1. A capacitive ultrasonic transducer comprising at least one cavity defined by a first support electrode, insulating support walls forming with the support electrode wells and a membrane electrode supported by the support walls spaced from the support electrode and defining with the support electrode and support the walls the cavity, characterized in that, at least one isolation post or area of insulating material is formed in said cavity to prevent contact of the membrane electrode to the support electrode during operation of the transducer and minimize accumulation of charge.

2. A capacitive ultrasonic transducer as in claim 1 in which the support electrode is a low resistance silicon support and the support walls are an oxide, and the membrane is silicon.

3. A capacitive ultrasonic transducer as in claims 1 or 2 in which the least one isolation post or area is carried by the support.

4. A capacitive ultrasonic transducer as in claims 1 or 2 in which at least one isolation post or area is carried by the membrane.

5. A capacitive ultrasonic transducer as in claims 1 or 2 in which isolation posts or areas are located at selected locations with the size, shape and height selected to prevent shorting between electrodes and minimize the number of trapped ions.

6. A capacitive ultrasonic transducer as in claim 5 in which the height, shape and location of the posts or areas is selected so that the membrane comes in contact with the posts during post contact operation of the transducer.

7. A capacitive ultrasonic transducer comprising:

at least one cavity defined by a support substrate forming a first electrode of said transducer, walls of insulating material on said support and a thin membrane supported by said walls and forming the second electrode of said transducer; and

at least one post or area of dielectric isolation material in said cavity for limiting the deflection of said membrane during operation to prevent contact of the membrane with the support substrate during operation of the transducer and minimize accumulation of charge.

8. A capacitive transducer as in claim 7 in which the membrane material is selected from silicon, silicon nitride, sapphire or diamond.

9. A capacitive ultrasonic transducer as in claims 7 or 8 in which the posts or areas of dielectric isolation material are a dielectric isolation material.

10. A capacitive ultrasonic transducer as in claim 9 in which the walls of insulating material are a dielectric isolation material.

11. A capacitive ultrasonic transducer as in claims 7 or 8 in which the posts or areas are formed on the support substrate.

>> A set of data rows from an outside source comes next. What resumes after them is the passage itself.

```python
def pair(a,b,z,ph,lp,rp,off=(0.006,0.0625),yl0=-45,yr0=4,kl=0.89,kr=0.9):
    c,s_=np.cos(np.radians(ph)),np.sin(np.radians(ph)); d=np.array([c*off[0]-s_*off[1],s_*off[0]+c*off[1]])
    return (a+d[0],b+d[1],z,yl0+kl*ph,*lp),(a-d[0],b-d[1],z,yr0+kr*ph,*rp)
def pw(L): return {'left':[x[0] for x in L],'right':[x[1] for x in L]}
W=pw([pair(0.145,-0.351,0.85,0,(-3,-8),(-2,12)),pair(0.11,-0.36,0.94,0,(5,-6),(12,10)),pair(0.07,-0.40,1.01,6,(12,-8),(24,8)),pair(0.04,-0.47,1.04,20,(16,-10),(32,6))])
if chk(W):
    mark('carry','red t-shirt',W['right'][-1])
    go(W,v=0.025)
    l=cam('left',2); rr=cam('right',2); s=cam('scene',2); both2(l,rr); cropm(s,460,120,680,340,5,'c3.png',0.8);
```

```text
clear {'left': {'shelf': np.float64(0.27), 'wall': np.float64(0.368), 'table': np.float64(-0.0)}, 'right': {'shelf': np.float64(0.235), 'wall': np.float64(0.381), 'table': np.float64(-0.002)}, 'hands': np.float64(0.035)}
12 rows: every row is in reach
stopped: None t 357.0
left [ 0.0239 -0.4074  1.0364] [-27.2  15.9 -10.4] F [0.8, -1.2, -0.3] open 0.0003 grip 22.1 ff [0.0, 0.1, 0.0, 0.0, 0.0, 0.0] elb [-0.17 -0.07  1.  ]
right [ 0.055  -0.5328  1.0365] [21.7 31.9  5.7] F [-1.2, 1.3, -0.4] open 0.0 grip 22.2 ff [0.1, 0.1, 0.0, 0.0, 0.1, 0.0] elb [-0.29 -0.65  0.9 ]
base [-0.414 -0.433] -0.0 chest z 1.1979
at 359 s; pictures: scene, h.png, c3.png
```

12. A capacitive ultrasonic transducer as in claims 7 or 8 in which the posts or areas are formed on the membrane.

13. A capacitive ultrasonic transducer as in claims 7 or 8 in which the location of the posts or areas is chosen to optimize the frequency response of the transducer.

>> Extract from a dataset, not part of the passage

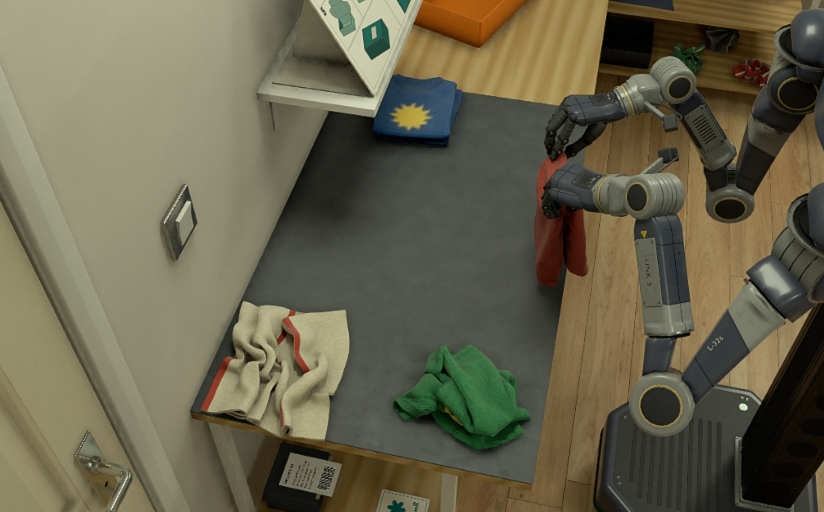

14. A capacitive ultrasonic transducer as in claim 13 in which the size, shape and height of the posts or areas is further chosen to optimize the frequency response of the transducer.

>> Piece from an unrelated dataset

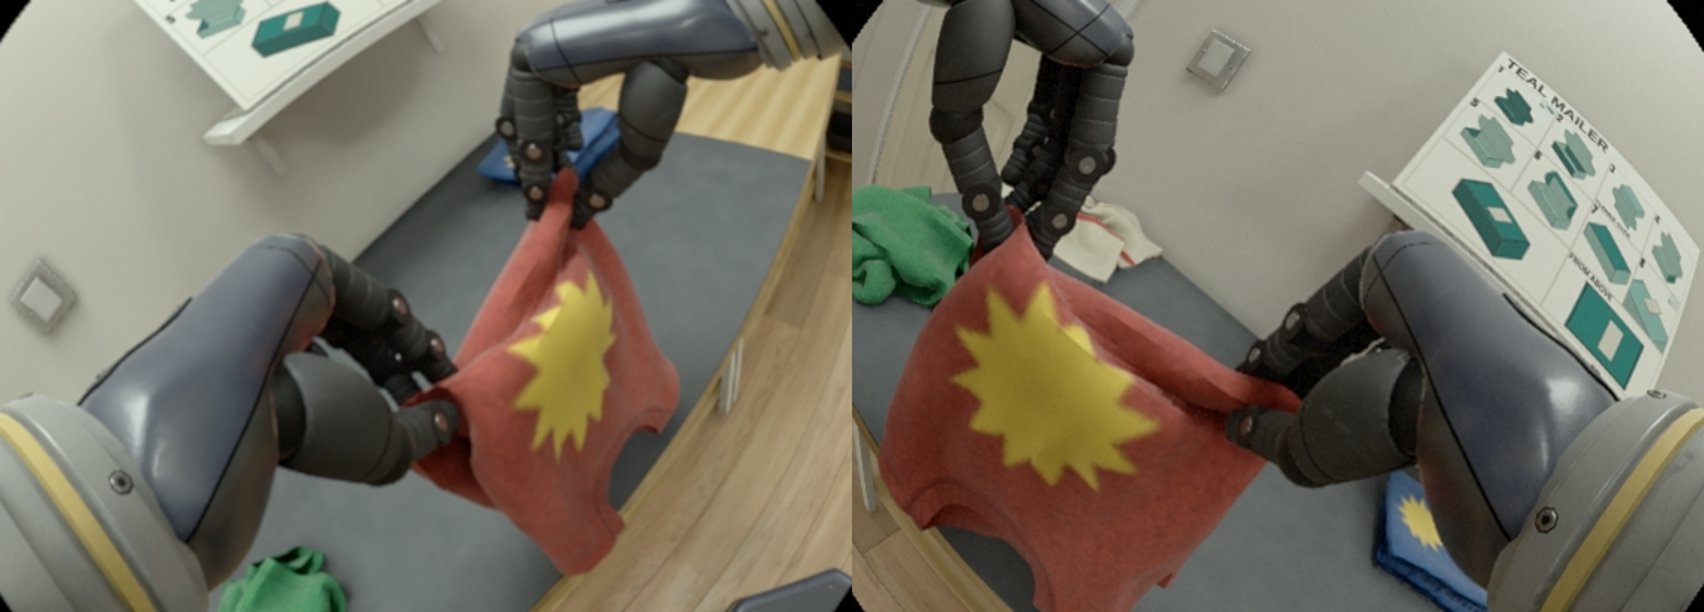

15. A capacitive ultrasonic transducer comprising at least one cavity defined by a first support electrode, insulating support walls forming with the support electrode wells and a membrane electrode supported by the support walls spaced from the support electrode and defining with the support electrode and the support walls of the cavity, characterized in that, at least one isolation post or area of insulating material is formed in said cavity to prevent contact of the membrane electrode to the support electrode during operation of the transducer and minimize accumulation of charge.

16. A capacitive ultrasonic transducer as in claim 15 with any combination of one or more posts or areas at any selected location with height, size and shape which prevents shorting between the electrodes during operation of the transducer and minimizes accumulation of charges.